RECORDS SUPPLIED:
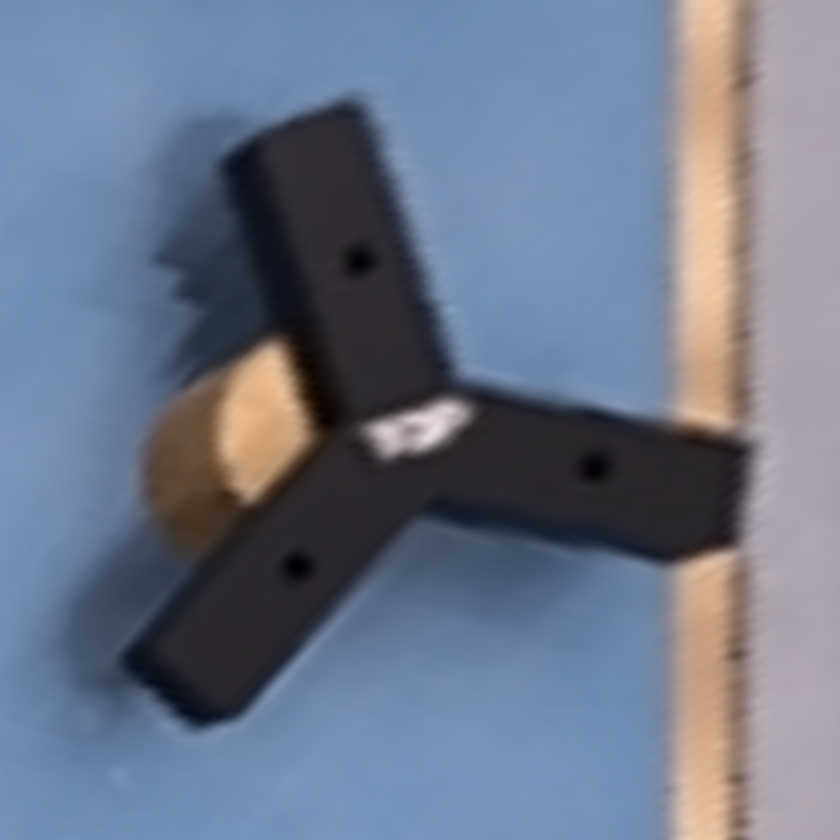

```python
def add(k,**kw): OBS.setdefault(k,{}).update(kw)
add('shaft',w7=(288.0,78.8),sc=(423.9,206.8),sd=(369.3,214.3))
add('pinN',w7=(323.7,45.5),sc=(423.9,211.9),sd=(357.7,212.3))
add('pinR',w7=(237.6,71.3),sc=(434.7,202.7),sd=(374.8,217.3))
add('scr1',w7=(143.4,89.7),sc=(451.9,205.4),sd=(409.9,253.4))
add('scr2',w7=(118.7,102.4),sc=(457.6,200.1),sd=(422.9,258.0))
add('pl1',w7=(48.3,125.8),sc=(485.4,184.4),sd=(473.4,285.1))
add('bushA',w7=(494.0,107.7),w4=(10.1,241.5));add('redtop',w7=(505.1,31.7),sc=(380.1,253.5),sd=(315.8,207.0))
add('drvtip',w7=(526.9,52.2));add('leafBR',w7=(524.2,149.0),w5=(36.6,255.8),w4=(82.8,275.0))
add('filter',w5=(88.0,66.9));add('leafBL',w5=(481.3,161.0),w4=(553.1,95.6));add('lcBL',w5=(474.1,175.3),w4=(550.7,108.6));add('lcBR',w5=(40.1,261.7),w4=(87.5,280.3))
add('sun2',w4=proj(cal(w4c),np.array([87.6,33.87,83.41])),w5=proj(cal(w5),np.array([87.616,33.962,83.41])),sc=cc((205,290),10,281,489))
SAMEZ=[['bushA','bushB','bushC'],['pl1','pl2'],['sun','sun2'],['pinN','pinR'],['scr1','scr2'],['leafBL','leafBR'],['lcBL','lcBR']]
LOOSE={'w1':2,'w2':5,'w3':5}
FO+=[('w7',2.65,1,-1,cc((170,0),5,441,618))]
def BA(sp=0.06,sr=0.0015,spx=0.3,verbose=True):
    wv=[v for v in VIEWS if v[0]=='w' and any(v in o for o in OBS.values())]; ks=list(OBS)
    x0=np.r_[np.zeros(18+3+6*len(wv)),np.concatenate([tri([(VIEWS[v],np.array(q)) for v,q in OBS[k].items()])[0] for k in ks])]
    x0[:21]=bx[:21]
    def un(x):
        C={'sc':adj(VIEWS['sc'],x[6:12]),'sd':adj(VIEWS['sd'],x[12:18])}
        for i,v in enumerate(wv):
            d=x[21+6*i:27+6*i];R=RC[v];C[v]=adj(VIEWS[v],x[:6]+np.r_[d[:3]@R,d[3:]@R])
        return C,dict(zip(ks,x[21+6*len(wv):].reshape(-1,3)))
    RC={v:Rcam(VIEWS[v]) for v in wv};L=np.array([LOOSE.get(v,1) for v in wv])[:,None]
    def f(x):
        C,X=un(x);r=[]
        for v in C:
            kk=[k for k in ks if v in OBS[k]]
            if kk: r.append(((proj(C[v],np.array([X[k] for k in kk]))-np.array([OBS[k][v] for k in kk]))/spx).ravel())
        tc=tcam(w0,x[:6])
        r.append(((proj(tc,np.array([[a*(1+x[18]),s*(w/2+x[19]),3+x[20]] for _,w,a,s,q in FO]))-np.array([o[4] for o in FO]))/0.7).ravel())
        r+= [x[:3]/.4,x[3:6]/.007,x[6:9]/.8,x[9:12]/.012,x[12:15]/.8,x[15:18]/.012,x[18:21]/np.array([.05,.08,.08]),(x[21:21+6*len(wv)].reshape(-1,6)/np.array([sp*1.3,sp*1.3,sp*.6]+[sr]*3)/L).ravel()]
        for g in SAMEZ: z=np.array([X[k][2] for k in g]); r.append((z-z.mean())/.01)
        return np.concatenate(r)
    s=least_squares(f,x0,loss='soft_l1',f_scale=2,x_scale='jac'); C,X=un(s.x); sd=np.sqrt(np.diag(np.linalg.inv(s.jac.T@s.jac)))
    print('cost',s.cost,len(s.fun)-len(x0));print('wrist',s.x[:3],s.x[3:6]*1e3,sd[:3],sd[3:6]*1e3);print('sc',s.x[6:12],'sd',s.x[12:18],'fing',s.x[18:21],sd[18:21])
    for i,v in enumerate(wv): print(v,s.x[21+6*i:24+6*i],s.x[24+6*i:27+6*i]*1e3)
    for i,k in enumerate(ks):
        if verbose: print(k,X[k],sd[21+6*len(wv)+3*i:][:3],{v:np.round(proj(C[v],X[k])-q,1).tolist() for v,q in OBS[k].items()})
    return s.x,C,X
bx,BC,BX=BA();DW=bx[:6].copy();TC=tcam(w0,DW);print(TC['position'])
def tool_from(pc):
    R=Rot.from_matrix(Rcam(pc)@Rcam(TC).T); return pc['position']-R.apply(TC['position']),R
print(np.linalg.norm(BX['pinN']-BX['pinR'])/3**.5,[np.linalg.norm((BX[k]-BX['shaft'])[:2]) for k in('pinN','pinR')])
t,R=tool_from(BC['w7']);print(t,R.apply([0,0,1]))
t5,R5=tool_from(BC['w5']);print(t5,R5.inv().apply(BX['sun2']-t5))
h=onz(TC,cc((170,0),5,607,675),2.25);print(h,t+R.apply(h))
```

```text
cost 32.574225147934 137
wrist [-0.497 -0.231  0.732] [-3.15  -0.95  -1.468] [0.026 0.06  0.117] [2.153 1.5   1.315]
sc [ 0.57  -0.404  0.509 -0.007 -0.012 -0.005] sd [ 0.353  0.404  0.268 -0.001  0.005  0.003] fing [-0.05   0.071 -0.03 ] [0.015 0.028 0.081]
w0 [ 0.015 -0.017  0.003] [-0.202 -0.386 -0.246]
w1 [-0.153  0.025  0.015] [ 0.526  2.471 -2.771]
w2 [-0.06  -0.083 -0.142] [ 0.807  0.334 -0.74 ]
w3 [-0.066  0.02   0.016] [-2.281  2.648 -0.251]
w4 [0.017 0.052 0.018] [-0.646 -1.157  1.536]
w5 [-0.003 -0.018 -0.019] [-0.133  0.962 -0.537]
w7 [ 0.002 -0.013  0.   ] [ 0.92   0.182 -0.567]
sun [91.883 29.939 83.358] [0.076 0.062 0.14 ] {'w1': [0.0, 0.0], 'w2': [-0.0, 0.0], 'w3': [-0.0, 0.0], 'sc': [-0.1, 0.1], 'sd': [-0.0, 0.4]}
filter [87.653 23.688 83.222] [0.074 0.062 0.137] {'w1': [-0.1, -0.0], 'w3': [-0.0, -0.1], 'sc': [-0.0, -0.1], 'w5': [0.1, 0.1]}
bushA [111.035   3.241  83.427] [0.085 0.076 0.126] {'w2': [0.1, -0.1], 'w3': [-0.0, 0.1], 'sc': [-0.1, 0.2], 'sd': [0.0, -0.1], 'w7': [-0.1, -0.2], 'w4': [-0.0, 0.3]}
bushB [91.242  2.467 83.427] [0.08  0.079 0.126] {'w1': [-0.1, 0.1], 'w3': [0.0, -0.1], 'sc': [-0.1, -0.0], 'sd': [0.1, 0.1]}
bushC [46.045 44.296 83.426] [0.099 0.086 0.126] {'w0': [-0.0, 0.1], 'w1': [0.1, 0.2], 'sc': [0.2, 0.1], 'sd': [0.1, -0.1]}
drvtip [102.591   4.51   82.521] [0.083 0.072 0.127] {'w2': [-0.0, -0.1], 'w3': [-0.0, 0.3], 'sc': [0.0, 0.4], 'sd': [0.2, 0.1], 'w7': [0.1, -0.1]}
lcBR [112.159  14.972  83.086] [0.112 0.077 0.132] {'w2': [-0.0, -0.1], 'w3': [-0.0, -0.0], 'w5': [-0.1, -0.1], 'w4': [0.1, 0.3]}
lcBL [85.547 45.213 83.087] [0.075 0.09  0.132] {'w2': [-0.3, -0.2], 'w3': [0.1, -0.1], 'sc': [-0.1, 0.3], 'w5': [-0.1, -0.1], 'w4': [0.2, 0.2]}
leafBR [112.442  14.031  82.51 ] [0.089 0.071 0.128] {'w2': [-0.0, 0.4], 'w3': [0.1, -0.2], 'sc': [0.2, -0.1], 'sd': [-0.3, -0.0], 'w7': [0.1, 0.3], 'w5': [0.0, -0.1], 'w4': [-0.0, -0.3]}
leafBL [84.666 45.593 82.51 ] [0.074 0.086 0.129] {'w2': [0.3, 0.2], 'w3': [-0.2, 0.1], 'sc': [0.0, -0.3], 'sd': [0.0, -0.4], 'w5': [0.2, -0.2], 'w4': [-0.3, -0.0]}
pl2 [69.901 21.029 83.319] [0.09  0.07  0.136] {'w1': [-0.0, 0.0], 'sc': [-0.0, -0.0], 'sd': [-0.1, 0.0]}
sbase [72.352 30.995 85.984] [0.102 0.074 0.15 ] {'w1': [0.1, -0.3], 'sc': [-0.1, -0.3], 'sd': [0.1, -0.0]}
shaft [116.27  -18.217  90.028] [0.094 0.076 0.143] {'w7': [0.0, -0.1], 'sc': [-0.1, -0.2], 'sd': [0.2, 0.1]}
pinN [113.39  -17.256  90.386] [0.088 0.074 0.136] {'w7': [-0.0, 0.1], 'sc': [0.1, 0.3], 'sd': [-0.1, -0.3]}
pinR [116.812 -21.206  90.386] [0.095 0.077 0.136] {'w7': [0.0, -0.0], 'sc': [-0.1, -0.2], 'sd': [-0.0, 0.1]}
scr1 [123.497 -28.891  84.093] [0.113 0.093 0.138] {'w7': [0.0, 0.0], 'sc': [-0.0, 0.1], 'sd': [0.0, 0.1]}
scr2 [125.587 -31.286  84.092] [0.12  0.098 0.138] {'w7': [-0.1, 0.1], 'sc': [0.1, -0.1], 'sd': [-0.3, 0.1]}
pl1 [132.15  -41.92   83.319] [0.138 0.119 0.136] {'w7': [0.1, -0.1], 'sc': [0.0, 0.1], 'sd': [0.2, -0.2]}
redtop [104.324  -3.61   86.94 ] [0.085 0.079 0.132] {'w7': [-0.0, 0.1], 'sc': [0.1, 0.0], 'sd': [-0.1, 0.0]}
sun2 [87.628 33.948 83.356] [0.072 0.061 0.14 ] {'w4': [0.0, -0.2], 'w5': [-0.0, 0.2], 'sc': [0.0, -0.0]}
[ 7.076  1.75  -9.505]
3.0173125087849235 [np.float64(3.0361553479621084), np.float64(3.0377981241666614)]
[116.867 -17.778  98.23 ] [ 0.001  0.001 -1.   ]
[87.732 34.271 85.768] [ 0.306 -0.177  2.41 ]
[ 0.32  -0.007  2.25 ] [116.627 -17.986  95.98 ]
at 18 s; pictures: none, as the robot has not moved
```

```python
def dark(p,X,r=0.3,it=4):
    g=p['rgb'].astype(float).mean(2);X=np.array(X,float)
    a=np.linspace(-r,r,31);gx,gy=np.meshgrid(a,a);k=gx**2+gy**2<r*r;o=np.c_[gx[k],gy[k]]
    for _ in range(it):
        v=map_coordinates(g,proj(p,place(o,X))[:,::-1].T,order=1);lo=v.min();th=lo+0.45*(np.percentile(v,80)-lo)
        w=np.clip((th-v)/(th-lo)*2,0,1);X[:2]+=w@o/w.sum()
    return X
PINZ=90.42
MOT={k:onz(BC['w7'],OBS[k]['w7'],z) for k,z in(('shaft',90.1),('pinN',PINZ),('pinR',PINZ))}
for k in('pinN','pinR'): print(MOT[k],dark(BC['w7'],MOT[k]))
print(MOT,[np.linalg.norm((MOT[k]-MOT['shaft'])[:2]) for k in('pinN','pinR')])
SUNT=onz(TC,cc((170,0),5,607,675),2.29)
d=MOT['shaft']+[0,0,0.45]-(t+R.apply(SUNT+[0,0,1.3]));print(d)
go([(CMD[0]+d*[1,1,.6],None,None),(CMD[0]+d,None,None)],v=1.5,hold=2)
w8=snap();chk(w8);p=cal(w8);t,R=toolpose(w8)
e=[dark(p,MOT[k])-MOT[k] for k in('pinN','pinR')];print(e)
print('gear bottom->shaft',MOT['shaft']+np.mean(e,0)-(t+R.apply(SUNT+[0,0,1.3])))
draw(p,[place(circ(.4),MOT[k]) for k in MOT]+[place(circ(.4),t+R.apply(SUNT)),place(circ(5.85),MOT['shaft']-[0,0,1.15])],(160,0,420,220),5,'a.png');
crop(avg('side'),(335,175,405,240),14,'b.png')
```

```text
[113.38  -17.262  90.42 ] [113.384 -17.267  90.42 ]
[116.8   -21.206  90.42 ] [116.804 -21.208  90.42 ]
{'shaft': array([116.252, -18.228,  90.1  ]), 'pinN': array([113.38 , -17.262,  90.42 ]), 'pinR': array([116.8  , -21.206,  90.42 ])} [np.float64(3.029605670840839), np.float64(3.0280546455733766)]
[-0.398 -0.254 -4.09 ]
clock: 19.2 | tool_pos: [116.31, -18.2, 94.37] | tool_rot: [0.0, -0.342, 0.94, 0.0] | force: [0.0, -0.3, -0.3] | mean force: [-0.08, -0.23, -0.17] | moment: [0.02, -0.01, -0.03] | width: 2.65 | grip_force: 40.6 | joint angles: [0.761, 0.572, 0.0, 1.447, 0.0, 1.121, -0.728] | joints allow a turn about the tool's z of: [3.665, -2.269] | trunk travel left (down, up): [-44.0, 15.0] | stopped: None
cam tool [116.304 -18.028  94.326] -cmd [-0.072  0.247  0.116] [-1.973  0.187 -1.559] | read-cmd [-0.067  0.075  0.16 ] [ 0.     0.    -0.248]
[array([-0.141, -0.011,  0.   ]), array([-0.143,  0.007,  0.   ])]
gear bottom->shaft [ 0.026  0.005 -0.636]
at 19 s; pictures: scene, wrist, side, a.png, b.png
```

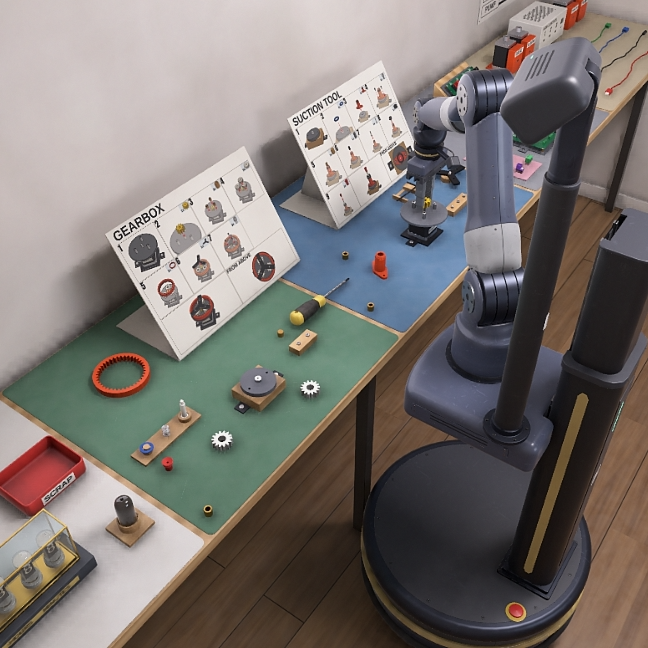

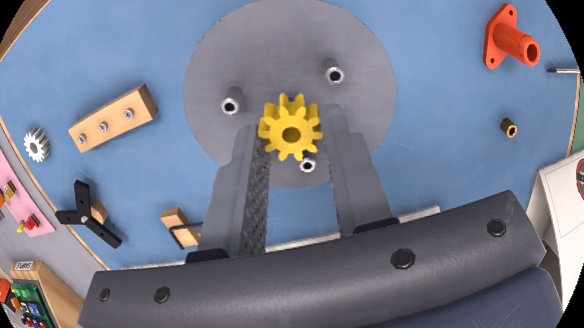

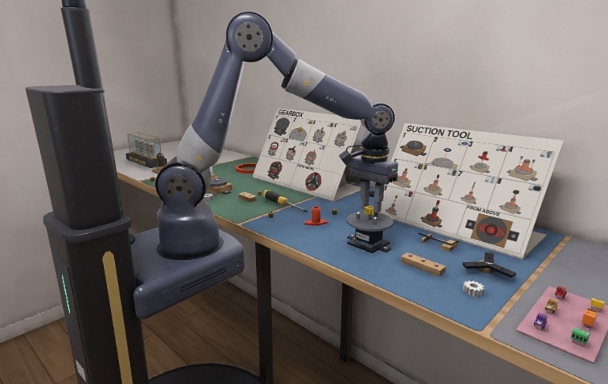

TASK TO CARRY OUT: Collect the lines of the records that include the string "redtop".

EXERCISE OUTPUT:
add('bushA',w7=(494.0,107.7),w4=(10.1,241.5));add('redtop',w7=(505.1,31.7),sc=(380.1,253.5),sd=(315.8,207.0))
redtop [104.324  -3.61   86.94 ] [0.085 0.079 0.132] {'w7': [-0.0, 0.1], 'sc': [0.1, 0.0], 'sd': [-0.1, 0.0]}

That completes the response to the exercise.